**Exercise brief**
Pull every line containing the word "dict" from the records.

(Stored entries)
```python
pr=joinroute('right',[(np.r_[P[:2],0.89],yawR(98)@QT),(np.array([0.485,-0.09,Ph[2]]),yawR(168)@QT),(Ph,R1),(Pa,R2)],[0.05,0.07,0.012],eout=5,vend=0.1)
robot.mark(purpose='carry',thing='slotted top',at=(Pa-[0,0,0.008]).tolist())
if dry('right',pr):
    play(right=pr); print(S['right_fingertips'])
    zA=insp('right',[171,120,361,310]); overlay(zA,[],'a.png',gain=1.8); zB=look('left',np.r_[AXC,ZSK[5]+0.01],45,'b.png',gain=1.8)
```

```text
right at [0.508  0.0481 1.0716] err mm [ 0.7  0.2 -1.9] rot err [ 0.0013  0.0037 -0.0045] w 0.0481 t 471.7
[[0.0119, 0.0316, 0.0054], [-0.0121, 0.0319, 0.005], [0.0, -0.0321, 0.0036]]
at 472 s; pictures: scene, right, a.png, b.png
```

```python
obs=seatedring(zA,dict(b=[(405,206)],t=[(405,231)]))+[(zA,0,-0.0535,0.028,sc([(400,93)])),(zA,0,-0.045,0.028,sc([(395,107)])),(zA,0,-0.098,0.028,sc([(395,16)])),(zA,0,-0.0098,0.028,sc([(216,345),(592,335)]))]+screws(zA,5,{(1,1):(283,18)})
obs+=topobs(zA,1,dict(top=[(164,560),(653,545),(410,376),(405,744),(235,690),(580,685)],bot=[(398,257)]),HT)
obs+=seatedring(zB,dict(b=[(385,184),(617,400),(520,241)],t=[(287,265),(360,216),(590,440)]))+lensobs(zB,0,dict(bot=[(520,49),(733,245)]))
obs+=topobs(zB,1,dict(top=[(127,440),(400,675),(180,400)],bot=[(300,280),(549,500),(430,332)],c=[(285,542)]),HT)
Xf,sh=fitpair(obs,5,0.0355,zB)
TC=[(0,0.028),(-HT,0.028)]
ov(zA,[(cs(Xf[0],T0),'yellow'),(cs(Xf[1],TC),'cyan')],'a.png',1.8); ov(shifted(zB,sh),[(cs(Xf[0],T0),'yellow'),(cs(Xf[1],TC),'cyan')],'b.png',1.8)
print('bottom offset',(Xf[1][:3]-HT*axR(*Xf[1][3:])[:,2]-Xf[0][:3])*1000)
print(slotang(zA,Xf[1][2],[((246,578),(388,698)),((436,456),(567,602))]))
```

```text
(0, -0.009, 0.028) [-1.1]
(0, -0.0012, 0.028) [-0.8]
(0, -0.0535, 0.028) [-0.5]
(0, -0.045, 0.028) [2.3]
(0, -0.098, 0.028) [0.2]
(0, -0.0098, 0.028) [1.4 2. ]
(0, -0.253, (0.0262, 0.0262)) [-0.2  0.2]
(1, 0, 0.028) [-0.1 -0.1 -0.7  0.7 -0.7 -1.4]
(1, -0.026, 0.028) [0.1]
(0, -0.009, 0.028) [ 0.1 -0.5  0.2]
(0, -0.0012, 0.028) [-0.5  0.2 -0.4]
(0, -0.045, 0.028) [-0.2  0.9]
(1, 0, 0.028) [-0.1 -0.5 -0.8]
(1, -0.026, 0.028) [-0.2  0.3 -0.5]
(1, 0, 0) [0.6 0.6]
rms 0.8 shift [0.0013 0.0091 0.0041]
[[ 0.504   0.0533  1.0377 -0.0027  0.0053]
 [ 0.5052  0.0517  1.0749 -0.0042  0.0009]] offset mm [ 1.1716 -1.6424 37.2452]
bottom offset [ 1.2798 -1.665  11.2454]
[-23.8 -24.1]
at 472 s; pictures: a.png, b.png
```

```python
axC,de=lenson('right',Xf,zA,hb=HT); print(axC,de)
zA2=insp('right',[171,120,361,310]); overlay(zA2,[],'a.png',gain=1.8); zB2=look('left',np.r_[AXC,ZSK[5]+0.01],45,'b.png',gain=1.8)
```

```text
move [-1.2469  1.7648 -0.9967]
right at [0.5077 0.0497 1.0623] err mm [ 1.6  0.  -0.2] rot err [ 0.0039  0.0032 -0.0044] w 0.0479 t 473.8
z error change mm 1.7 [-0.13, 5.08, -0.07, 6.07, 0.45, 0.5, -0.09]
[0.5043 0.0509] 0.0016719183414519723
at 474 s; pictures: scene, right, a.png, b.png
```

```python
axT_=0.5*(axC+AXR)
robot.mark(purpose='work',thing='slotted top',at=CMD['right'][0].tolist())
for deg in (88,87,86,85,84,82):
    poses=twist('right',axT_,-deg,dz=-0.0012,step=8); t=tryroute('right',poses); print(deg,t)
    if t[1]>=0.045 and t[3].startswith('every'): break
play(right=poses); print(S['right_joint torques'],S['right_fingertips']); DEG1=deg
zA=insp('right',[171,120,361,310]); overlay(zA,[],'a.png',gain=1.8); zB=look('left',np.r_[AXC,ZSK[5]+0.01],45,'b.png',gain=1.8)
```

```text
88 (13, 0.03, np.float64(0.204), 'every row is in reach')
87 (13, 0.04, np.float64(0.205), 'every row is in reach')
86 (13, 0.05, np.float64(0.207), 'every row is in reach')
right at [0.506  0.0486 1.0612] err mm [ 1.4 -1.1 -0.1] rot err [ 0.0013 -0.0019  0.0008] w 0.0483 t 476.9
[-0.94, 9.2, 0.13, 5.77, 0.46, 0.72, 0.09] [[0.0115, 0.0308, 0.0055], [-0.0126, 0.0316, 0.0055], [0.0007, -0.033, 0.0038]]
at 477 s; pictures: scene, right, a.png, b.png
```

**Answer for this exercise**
obs=seatedring(zA,dict(b=[(405,206)],t=[(405,231)]))+[(zA,0,-0.0535,0.028,sc([(400,93)])),(zA,0,-0.045,0.028,sc([(395,107)])),(zA,0,-0.098,0.028,sc([(395,16)])),(zA,0,-0.0098,0.028,sc([(216,345),(592,335)]))]+screws(zA,5,{(1,1):(283,18)})
obs+=topobs(zA,1,dict(top=[(164,560),(653,545),(410,376),(405,744),(235,690),(580,685)],bot=[(398,257)]),HT)
obs+=seatedring(zB,dict(b=[(385,184),(617,400),(520,241)],t=[(287,265),(360,216),(590,440)]))+lensobs(zB,0,dict(bot=[(520,49),(733,245)]))
obs+=topobs(zB,1,dict(top=[(127,440),(400,675),(180,400)],bot=[(300,280),(549,500),(430,332)],c=[(285,542)]),HT)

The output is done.